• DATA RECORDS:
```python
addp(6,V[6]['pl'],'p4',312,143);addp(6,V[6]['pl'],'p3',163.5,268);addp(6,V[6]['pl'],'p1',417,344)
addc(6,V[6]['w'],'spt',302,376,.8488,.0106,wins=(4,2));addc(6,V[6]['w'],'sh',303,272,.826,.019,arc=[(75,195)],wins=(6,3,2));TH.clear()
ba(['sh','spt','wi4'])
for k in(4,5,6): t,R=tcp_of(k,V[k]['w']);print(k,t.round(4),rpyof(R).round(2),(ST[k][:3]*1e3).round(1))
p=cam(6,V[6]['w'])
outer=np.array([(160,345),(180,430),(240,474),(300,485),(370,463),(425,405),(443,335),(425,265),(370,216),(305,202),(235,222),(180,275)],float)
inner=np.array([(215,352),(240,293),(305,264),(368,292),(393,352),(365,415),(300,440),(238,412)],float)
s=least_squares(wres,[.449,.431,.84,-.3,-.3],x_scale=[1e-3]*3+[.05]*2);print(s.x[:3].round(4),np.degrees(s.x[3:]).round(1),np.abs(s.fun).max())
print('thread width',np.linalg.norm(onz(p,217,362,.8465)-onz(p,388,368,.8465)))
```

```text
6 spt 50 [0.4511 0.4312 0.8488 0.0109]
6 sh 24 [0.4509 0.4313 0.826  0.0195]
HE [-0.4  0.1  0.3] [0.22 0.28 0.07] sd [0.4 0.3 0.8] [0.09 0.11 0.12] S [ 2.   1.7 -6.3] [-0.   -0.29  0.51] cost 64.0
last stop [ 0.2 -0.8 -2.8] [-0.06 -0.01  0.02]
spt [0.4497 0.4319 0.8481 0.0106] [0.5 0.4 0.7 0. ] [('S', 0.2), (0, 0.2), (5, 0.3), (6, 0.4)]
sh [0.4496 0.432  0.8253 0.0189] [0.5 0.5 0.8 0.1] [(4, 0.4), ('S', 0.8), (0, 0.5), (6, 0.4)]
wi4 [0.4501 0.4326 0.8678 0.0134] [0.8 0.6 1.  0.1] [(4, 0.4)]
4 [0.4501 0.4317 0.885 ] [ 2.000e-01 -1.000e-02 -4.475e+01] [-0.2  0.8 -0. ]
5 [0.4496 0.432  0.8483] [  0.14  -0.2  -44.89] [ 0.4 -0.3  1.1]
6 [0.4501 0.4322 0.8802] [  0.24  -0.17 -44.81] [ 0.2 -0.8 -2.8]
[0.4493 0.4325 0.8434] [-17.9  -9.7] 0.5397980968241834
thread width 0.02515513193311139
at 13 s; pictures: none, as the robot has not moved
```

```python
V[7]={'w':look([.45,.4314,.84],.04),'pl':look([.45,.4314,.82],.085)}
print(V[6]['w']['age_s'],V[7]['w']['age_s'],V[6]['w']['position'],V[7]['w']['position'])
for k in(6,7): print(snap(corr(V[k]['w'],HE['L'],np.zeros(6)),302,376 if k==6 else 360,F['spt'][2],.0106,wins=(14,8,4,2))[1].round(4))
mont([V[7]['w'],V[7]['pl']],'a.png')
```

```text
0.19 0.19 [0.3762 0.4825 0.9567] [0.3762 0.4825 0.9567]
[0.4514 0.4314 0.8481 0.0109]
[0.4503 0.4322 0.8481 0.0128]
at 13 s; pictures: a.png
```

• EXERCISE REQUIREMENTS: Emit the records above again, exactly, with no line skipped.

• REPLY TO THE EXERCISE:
```python
addp(6,V[6]['pl'],'p4',312,143);addp(6,V[6]['pl'],'p3',163.5,268);addp(6,V[6]['pl'],'p1',417,344)
addc(6,V[6]['w'],'spt',302,376,.8488,.0106,wins=(4,2));addc(6,V[6]['w'],'sh',303,272,.826,.019,arc=[(75,195)],wins=(6,3,2));TH.clear()
ba(['sh','spt','wi4'])
for k in(4,5,6): t,R=tcp_of(k,V[k]['w']);print(k,t.round(4),rpyof(R).round(2),(ST[k][:3]*1e3).round(1))
p=cam(6,V[6]['w'])
outer=np.array([(160,345),(180,430),(240,474),(300,485),(370,463),(425,405),(443,335),(425,265),(370,216),(305,202),(235,222),(180,275)],float)
inner=np.array([(215,352),(240,293),(305,264),(368,292),(393,352),(365,415),(300,440),(238,412)],float)
s=least_squares(wres,[.449,.431,.84,-.3,-.3],x_scale=[1e-3]*3+[.05]*2);print(s.x[:3].round(4),np.degrees(s.x[3:]).round(1),np.abs(s.fun).max())
print('thread width',np.linalg.norm(onz(p,217,362,.8465)-onz(p,388,368,.8465)))
```

```text
6 spt 50 [0.4511 0.4312 0.8488 0.0109]
6 sh 24 [0.4509 0.4313 0.826  0.0195]
HE [-0.4  0.1  0.3] [0.22 0.28 0.07] sd [0.4 0.3 0.8] [0.09 0.11 0.12] S [ 2.   1.7 -6.3] [-0.   -0.29  0.51] cost 64.0
last stop [ 0.2 -0.8 -2.8] [-0.06 -0.01  0.02]
spt [0.4497 0.4319 0.8481 0.0106] [0.5 0.4 0.7 0. ] [('S', 0.2), (0, 0.2), (5, 0.3), (6, 0.4)]
sh [0.4496 0.432  0.8253 0.0189] [0.5 0.5 0.8 0.1] [(4, 0.4), ('S', 0.8), (0, 0.5), (6, 0.4)]
wi4 [0.4501 0.4326 0.8678 0.0134] [0.8 0.6 1.  0.1] [(4, 0.4)]
4 [0.4501 0.4317 0.885 ] [ 2.000e-01 -1.000e-02 -4.475e+01] [-0.2  0.8 -0. ]
5 [0.4496 0.432  0.8483] [  0.14  -0.2  -44.89] [ 0.4 -0.3  1.1]
6 [0.4501 0.4322 0.8802] [  0.24  -0.17 -44.81] [ 0.2 -0.8 -2.8]
[0.4493 0.4325 0.8434] [-17.9  -9.7] 0.5397980968241834
thread width 0.02515513193311139
at 13 s; pictures: none, as the robot has not moved
```

```python
V[7]={'w':look([.45,.4314,.84],.04),'pl':look([.45,.4314,.82],.085)}
print(V[6]['w']['age_s'],V[7]['w']['age_s'],V[6]['w']['position'],V[7]['w']['position'])
for k in(6,7): print(snap(corr(V[k]['w'],HE['L'],np.zeros(6)),302,376 if k==6 else 360,F['spt'][2],.0106,wins=(14,8,4,2))[1].round(4))
mont([V[7]['w'],V[7]['pl']],'a.png')
```

```text
0.19 0.19 [0.3762 0.4825 0.9567] [0.3762 0.4825 0.9567]
[0.4514 0.4314 0.8481 0.0109]
[0.4503 0.4322 0.8481 0.0128]
at 13 s; pictures: a.png
```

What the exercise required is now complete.